Donations dried up fast. Despite the Porters’ protestations of innocence, almost all of their old supporters fled. Some, no doubt, felt that they couldn’t trust the couple anymore. Others, perhaps, feared getting on the wrong side of Dolcefino, an aggressive reporter best known for bringing down Sylvester Turner, an African-American state representative then running for Houston mayor, with a damaging exposé—timed to run close to election day—that turned out to be anything but a model of fair and thorough reporting. A Texas Supreme Court justice later said that Dolcefino had helped decide the mayoral race by publishing a ginned-up story “knowing that it would create a false impression.”

The Porters’ legal exoneration finally came—proving, Carol says, “we were not crooks.” But by then, Kid Care was gone.

How had a “model charity” fallen so far, so fast? Were the Porters victims of a sensationalistic, ratings-hungry reporter—and an attorney general who too readily accepted his reports as fact? Had their impatience with “bean-counting” and sound business practices doomed them when Kid Care went from a self-funded mom-and-pop charity to one with a $1 million budget and 15 employees? Was Kid Care poorly served by a board of directors who didn’t exercise enough oversight? Or were the Porters brought down by the size of their ambitions for Kid Care—to not just feed hungry kids, but draw them out of the cycle of poverty?

The answer, in all cases, is yes.

Carol and Hurt Porter both grew up in families that routinely offered helping hands to people down on their luck. She came from a middle-class, black Republican clan, growing up mostly in Brooklyn and on army bases in Germany. Her father was a career soldier. A generous one, as she tells it; Carol recalls seeing her parents sharing food with hungry Germans in the early 1950s.

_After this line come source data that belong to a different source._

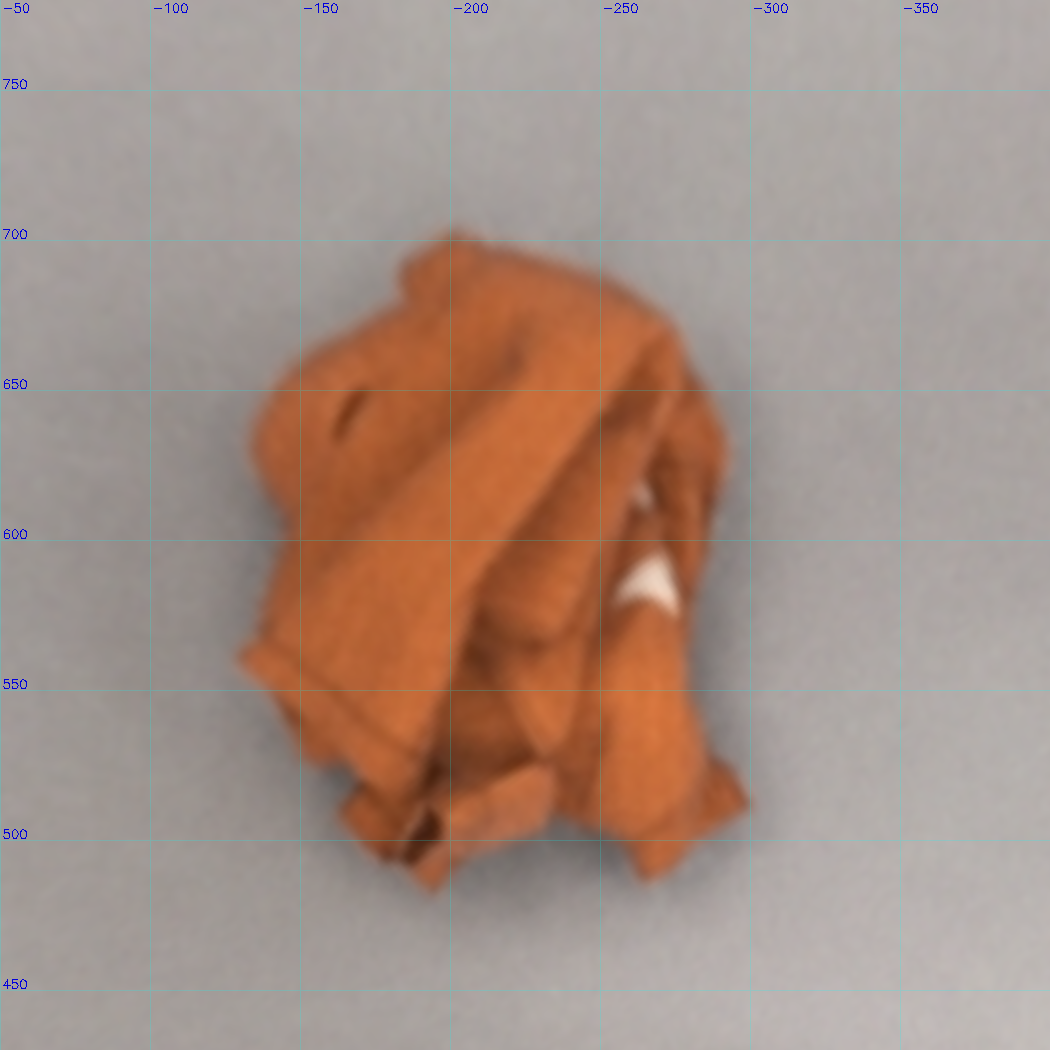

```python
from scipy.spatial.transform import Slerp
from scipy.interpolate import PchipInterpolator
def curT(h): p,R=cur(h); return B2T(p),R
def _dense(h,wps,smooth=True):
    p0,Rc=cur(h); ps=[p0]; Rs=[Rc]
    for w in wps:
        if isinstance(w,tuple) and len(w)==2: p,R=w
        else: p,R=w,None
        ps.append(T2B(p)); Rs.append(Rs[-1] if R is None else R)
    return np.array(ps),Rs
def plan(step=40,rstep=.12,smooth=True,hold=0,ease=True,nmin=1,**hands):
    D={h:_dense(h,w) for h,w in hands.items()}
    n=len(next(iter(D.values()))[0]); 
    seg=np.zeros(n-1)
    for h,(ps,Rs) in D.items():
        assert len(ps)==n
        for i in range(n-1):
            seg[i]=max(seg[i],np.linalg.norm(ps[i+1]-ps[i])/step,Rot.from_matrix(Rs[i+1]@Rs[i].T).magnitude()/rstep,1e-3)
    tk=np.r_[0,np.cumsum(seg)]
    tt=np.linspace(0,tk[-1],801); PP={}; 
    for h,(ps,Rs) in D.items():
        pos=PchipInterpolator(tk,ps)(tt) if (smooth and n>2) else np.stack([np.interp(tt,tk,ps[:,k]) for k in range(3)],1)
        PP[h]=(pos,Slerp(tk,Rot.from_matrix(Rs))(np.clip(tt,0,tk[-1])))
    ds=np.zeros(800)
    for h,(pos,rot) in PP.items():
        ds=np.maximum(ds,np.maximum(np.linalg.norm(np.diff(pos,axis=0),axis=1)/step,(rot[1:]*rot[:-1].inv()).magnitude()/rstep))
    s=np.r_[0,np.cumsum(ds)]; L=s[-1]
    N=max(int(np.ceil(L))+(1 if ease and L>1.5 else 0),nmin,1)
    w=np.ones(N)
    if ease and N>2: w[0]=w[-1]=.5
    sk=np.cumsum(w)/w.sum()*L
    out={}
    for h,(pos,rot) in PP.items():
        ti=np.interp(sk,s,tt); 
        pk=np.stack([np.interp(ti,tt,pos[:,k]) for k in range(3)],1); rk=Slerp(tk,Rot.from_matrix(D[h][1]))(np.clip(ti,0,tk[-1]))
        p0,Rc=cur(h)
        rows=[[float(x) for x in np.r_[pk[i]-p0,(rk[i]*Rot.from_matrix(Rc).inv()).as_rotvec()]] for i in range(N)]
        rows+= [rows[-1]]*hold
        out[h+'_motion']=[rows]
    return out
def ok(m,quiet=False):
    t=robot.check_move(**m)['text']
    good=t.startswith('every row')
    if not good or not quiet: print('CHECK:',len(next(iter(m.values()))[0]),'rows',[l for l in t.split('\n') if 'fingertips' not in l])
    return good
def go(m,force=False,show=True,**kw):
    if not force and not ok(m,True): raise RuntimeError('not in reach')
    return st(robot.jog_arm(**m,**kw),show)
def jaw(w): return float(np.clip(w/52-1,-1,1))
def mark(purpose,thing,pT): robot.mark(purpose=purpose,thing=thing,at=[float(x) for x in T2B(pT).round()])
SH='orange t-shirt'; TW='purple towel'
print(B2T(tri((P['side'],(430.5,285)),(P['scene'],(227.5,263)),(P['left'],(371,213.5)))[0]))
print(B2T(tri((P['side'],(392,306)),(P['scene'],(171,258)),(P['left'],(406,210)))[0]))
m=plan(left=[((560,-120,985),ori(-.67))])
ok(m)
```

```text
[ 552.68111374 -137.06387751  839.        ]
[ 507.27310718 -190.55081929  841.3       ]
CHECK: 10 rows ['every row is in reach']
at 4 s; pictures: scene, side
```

According to a Kid Care pamphlet written by Carol, Hurt’s mother, when he was growing up in Pittsburgh Pa., took in homeless folks to help them “get on their feet.”

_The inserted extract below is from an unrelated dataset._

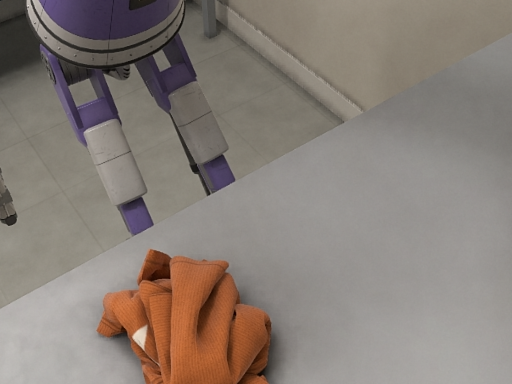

A Kid Care delivery.The Porters were married in 1973. In the early years of their marriage, Carol worked as a registered nurse and Hurt as a union metalworker. They lived comfortably in their north Houston neighborhood, which was mostly black and poor. They began handing out food to the homeless and others, informally at first. By the mid-’70s, when their son Hurt III was born, Carol wanted to quit full-time nursing and expand the food handouts. The Porters had done well enough financially to buy a first house. Carol says they settled on a less-than-prosperous neighborhood, and a modest house in it, after Hurt told her: “You have to choose—a small house and feed people, or a big house and not feed people.”

Their monthly mortgage was around $300. Between Hurt’s well-paying job, Carol’s now part-time work as an RN, and a third source of income—overseeing nutrition levels at “day homes” (day care centers in private homes) for the Texas Department of Agriculture—they had enough money to live simply but well, and to begin a systematic feeding program, paid for at first out of their own pockets.

They began with a nearby apartment complex, where Carol says they found “Third-World conditions.” Working from their kitchen table, they bought food, made sandwiches, and distributed them in the complex to hungry kids and adults.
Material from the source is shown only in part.